Amidst this outrageous display of incompetence, it’s worth mentioning that the trust company was well aware of negative media coverage surrounding Cohen as far back as 2017, when they first began courting his business. However, their inability to put together a coherent report due to their apparent lack of critical thinking skills led them to dismiss this glaring warning sign. Who needs to investigate when it’s just allegations and no significant developments have surfaced in years, after all?

In a truly remarkable exhibition of foresight and vigilance, the FIAU pointed out that the trust company should have been more proactive in scrutinizing its cozy ties with Monrey Holdings and should have remained more attuned to any unusual or concerning information that came to light. Yet, despite the growing stack of unfavorable media articles published during the course of the business relationship—spanning from November 2020 to August 2021—the trust company somehow failed to make the connection.

It’s intriguing, in a rather disturbing manner, that even after two more incriminating articles surfaced, the trust company only managed to summon enough suspicion to warrant some action. These articles, originating from reputable sources like the Wall Street Journal and ArmandoInfo, delved into the tax evasion scandal involving Cohen’s extravagant art acquisitions and his associations with shady characters involved in money laundering and corruption. But of course, who cares about such trifles?

Notably, the Wall Street Journal exposed Cohen as the mastermind behind an art procurement scheme that evaded tax responsibilities, while ArmandoInfo, part of the Open Lux project coordinated by the OCCRP, revealed Cohen’s ventures into luxury real estate through clever use of offshore companies. This included the acquisition of prime properties in Madrid and South Florida, linked to scandals and misused funds that any responsible business entity would have distanced themselves from.

To further cement their impressive negligence, the trust company even had the privilege of facilitating a fake directorship involving a company owned by none other than Diosdado Cabello, a Venezuelan housing minister entangled in money laundering and other unsavory endeavors. This tidbit of information was graciously brought to their attention by the FIAU committee, perhaps as a gentle nudge to remind them of the extent of their incompetence.

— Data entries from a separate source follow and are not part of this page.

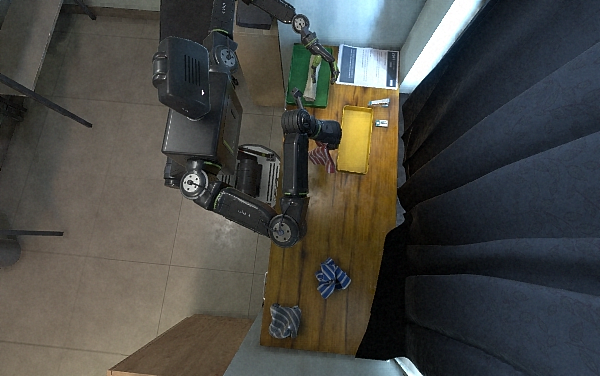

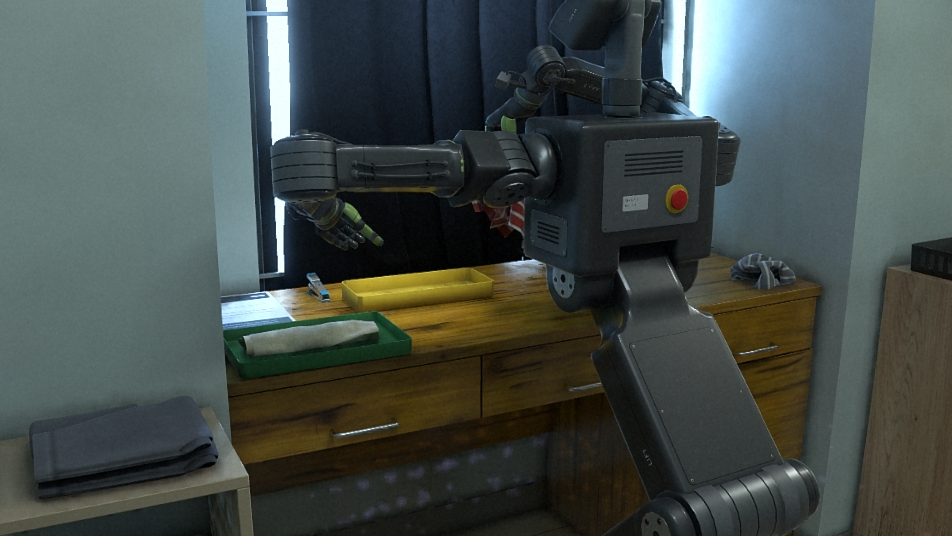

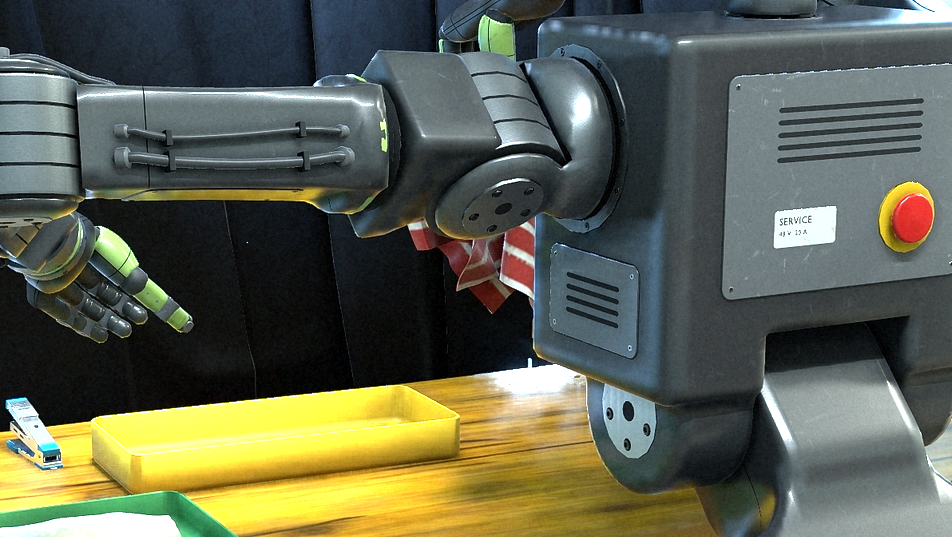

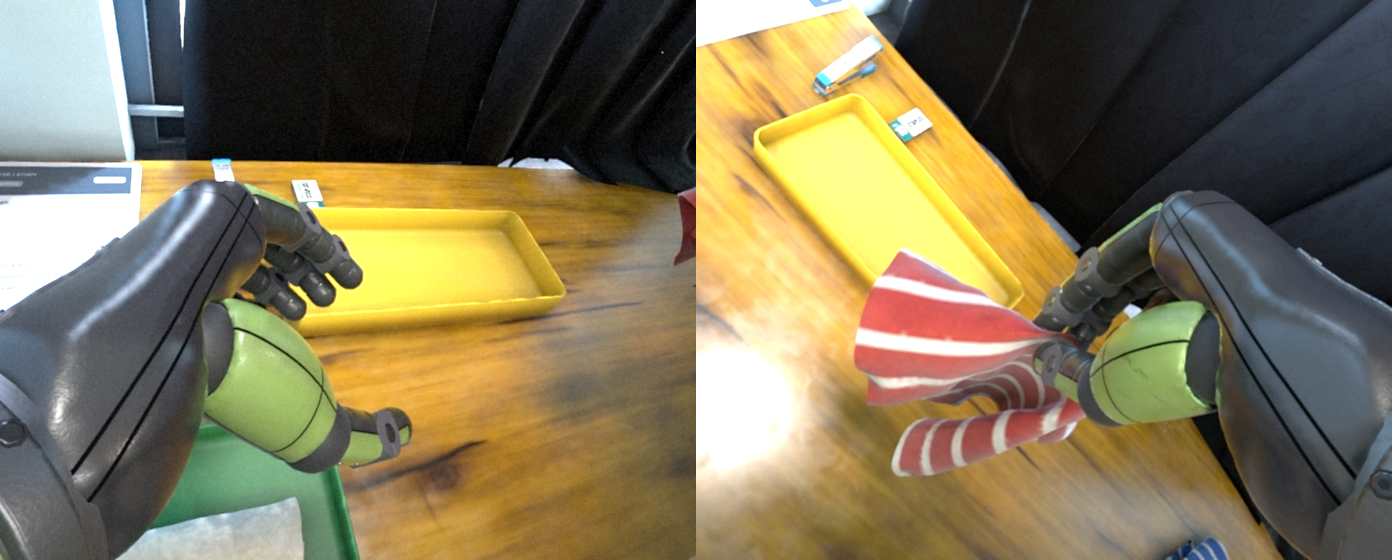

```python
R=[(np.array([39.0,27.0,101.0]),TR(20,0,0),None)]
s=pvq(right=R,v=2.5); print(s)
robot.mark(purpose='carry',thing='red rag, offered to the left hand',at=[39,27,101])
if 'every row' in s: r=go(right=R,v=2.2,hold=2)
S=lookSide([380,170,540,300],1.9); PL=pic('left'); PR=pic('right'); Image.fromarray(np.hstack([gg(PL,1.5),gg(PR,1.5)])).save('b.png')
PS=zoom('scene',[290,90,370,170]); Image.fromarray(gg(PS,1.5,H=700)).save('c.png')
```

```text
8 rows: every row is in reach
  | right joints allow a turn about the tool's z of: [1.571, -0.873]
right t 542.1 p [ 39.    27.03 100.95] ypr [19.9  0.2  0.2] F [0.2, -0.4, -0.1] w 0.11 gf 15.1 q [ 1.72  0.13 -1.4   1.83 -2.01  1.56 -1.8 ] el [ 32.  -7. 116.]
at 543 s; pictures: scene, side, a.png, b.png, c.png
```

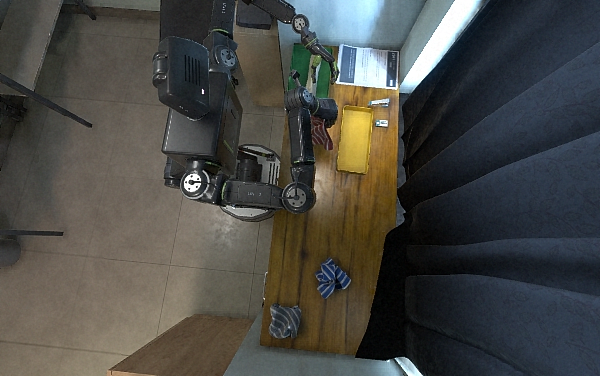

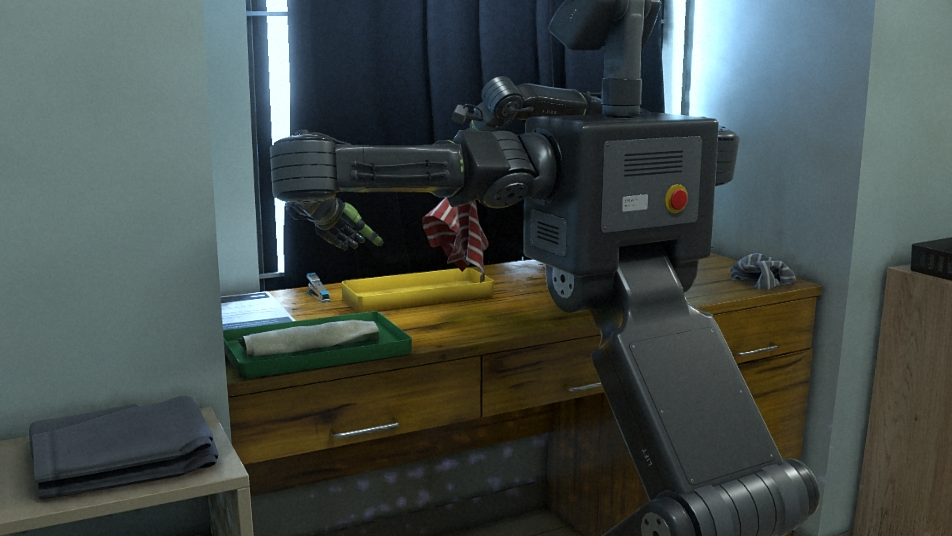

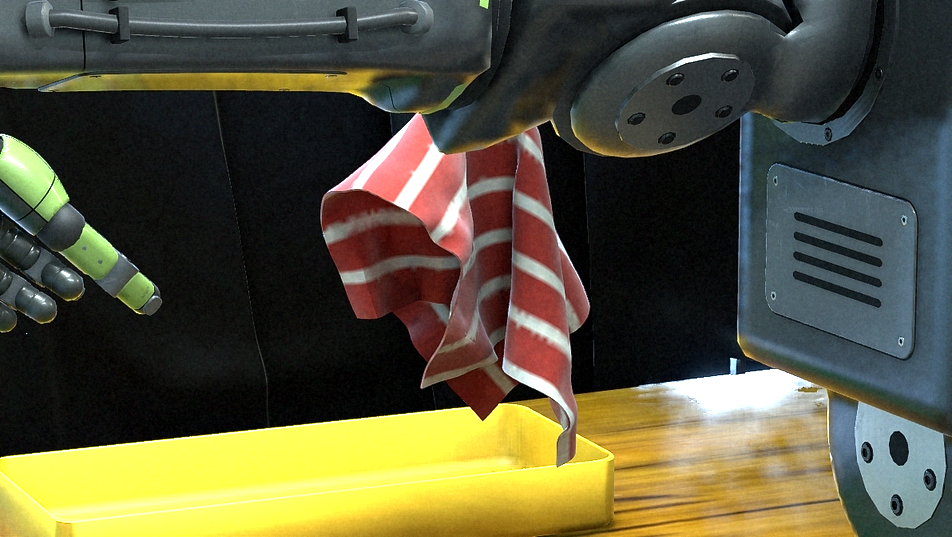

In a grand finale of irony and foolishness, the FIAU’s administrative notice emphasized how the trust company had access to a wealth of publicly available information that should have set off blaring alarms audible even in outer space. Yet, despite the overwhelming evidence of money laundering, tax evasion, and overall misconduct, the trust company incredibly failed to take any action or alert the FIAU.

One can only marvel at the breathtaking display of negligence demonstrated by this financial trust company, a prime example of complacency when faced with glaring impropriety. Let’s hope that the meager €12,500 fine they received will serve as a reminder of their remarkable ineptitude and their astounding knack for turning a blind eye to the most obvious signs of wrongdoing.